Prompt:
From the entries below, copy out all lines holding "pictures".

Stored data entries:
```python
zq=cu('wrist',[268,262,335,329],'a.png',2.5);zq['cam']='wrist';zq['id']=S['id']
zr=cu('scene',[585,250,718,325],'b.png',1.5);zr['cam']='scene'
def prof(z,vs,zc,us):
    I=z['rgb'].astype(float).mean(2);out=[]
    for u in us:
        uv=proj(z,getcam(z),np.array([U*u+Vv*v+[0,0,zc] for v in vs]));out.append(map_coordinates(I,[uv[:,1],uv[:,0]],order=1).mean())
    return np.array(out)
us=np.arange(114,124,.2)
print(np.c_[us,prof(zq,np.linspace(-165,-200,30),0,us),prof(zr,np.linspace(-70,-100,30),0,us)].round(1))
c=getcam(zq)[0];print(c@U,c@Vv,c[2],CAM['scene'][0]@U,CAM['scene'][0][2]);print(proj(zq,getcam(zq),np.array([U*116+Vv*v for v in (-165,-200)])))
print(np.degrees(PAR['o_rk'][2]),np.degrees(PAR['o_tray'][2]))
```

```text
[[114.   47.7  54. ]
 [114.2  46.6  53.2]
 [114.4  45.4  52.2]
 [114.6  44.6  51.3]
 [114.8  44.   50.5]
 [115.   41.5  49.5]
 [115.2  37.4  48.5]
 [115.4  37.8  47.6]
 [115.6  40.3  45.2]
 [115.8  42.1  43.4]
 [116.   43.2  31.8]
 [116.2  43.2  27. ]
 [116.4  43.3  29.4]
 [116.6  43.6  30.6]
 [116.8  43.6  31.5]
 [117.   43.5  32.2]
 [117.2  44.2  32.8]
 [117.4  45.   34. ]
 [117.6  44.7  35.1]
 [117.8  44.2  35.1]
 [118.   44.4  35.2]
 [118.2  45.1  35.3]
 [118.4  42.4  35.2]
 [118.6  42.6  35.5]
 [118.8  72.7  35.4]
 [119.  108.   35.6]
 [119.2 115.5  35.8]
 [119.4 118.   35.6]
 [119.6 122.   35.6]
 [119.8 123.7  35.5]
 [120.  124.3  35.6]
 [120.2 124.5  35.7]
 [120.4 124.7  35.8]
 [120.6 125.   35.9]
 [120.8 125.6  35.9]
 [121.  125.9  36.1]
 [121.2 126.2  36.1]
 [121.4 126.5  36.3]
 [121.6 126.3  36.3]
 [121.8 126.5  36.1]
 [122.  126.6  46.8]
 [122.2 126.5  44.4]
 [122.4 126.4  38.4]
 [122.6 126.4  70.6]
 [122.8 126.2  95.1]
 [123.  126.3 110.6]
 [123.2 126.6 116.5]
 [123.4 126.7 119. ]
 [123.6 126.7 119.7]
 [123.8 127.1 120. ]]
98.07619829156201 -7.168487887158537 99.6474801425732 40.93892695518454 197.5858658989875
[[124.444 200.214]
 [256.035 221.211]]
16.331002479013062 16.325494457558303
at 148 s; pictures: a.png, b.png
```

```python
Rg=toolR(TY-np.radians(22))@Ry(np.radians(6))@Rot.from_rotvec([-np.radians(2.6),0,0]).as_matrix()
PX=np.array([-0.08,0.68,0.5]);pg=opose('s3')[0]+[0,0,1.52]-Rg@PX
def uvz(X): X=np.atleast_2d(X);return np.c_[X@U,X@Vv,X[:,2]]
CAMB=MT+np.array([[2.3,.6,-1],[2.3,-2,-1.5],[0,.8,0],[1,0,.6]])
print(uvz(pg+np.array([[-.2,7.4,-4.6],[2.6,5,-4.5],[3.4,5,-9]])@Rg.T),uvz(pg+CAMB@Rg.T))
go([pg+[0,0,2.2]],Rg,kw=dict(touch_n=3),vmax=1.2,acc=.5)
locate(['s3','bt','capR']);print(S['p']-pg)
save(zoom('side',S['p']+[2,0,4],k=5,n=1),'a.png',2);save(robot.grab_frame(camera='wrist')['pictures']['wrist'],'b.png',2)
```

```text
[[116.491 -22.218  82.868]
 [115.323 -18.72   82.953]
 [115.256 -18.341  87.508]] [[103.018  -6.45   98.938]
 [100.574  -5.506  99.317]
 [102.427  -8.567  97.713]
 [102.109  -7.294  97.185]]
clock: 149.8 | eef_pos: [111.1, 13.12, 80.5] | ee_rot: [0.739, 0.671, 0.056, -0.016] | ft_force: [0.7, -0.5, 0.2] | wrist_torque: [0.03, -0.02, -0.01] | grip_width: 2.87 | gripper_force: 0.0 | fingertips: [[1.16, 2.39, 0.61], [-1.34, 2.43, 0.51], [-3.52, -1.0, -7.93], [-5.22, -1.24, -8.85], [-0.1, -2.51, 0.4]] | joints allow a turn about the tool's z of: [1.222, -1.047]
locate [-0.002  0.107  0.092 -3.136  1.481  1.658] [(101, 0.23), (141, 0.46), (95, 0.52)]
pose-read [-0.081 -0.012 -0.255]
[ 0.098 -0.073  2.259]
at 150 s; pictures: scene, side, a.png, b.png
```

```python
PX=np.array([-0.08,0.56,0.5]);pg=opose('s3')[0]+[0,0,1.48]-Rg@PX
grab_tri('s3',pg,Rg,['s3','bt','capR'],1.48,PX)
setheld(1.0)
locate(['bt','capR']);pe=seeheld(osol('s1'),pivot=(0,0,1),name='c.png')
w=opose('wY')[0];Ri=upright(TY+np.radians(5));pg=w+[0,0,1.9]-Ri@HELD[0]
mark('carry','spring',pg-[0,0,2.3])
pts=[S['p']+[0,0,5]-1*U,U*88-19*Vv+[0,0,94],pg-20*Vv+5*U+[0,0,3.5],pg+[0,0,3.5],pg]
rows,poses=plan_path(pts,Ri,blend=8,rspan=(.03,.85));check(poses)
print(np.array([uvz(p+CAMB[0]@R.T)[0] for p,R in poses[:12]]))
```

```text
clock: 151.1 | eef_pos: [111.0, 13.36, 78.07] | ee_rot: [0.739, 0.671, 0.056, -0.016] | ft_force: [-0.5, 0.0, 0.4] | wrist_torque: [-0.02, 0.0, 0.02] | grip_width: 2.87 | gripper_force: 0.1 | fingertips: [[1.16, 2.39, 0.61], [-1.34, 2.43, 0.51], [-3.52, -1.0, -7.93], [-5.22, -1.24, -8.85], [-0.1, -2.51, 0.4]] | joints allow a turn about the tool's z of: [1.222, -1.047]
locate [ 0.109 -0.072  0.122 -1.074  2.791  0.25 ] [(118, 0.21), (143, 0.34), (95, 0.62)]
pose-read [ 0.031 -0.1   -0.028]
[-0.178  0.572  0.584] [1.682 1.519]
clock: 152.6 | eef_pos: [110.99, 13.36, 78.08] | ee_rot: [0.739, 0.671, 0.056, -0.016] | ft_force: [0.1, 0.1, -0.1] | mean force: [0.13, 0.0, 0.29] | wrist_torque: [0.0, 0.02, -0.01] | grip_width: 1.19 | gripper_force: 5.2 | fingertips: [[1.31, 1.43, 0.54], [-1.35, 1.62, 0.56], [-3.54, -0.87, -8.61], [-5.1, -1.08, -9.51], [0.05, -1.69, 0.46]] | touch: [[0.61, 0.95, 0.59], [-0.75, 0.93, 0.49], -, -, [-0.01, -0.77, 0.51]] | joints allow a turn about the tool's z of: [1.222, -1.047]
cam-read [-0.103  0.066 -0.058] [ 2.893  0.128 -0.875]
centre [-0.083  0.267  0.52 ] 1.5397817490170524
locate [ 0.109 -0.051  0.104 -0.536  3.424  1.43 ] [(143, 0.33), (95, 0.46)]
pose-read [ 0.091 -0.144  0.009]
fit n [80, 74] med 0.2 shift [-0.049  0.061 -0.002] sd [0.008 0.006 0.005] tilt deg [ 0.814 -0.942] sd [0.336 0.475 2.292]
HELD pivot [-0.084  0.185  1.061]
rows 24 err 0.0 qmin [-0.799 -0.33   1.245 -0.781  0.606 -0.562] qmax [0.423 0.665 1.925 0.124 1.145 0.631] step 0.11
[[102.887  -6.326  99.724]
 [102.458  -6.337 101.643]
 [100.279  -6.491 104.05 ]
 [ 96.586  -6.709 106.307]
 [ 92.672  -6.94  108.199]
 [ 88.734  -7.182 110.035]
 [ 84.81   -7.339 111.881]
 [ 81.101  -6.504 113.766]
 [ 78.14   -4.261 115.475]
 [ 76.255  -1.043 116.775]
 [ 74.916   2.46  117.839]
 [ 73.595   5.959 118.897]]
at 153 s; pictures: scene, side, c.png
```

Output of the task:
at 148 s; pictures: a.png, b.png
save(zoom('side',S['p']+[2,0,4],k=5,n=1),'a.png',2);save(robot.grab_frame(camera='wrist')['pictures']['wrist'],'b.png',2)
at 150 s; pictures: scene, side, a.png, b.png
at 153 s; pictures: scene, side, c.png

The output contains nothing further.